Writer's picture: Protest2020Protest2020

Updated: Nov 19, 2021



ProtestBlog.org: Bangkok, Thailand, September 24, 2020. Protest waves sweeping the world in 2020 are just now beginning to receive widespread attention in terms of women´s liberation. Lebanon can hardly at this point be cited as any kind of success story, but women have played unprecedented roles in protests in Beirut and elsewhere. Many women, especially young ones, have also been learning to stretch their wings and assume important leadership responsibilities in a rapidly changing, dynamic political landscape as fraught with opportunity as it is danger.

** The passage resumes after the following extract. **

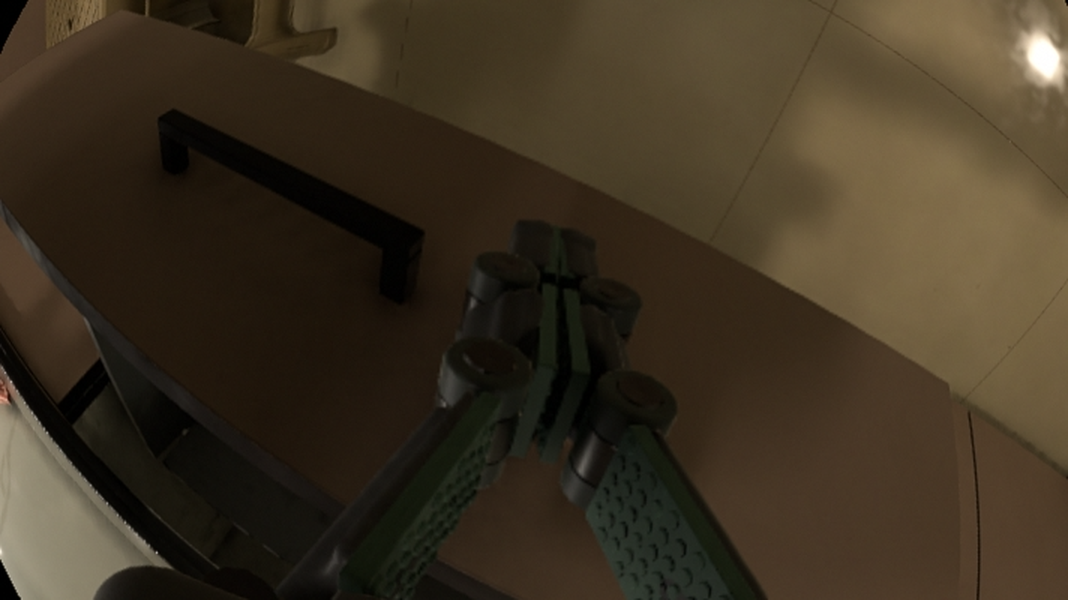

For weeks, tens of thousands of protesters have gathered and some sources even speak of an overrepresentation in these crowds of young women making up more than half of the group.

In years past, women were a distinct minority in protests. But something new is afoot these days, and the protest is not directed just at the traditional patriarchal pillars of society, monarchy, military, and monkhood, but at patriarchy itself.

Many of the earliest and most vocal organizers of protests in 2020 have been female students and now they appear a majority at the most recent protests. Young women in Thailand have much to gain from rebelling against traditional patriarchal authority, hence the enthusiasm. Issues that have been debated for decades in other countries, are only now being aired, such as abortion, and even taxes on menstrual products. School rules that force girls to conform to an outdated version of femininity are also receiving a lot of criticism and resistance.

In their own words going viral across the world, these young women protesters seek to destroy ¨the male superiority structure¨ especially insofar as it is perpetuated ¨under the monarchy¨, revolutionary words indeed.

Of course, this is happening not just in Thailand but something very similar is also going on in Belarus, where hundreds of women were arrested last week while marching in Minsk to protest the return to power of the country’s strongman, President Lukashenko.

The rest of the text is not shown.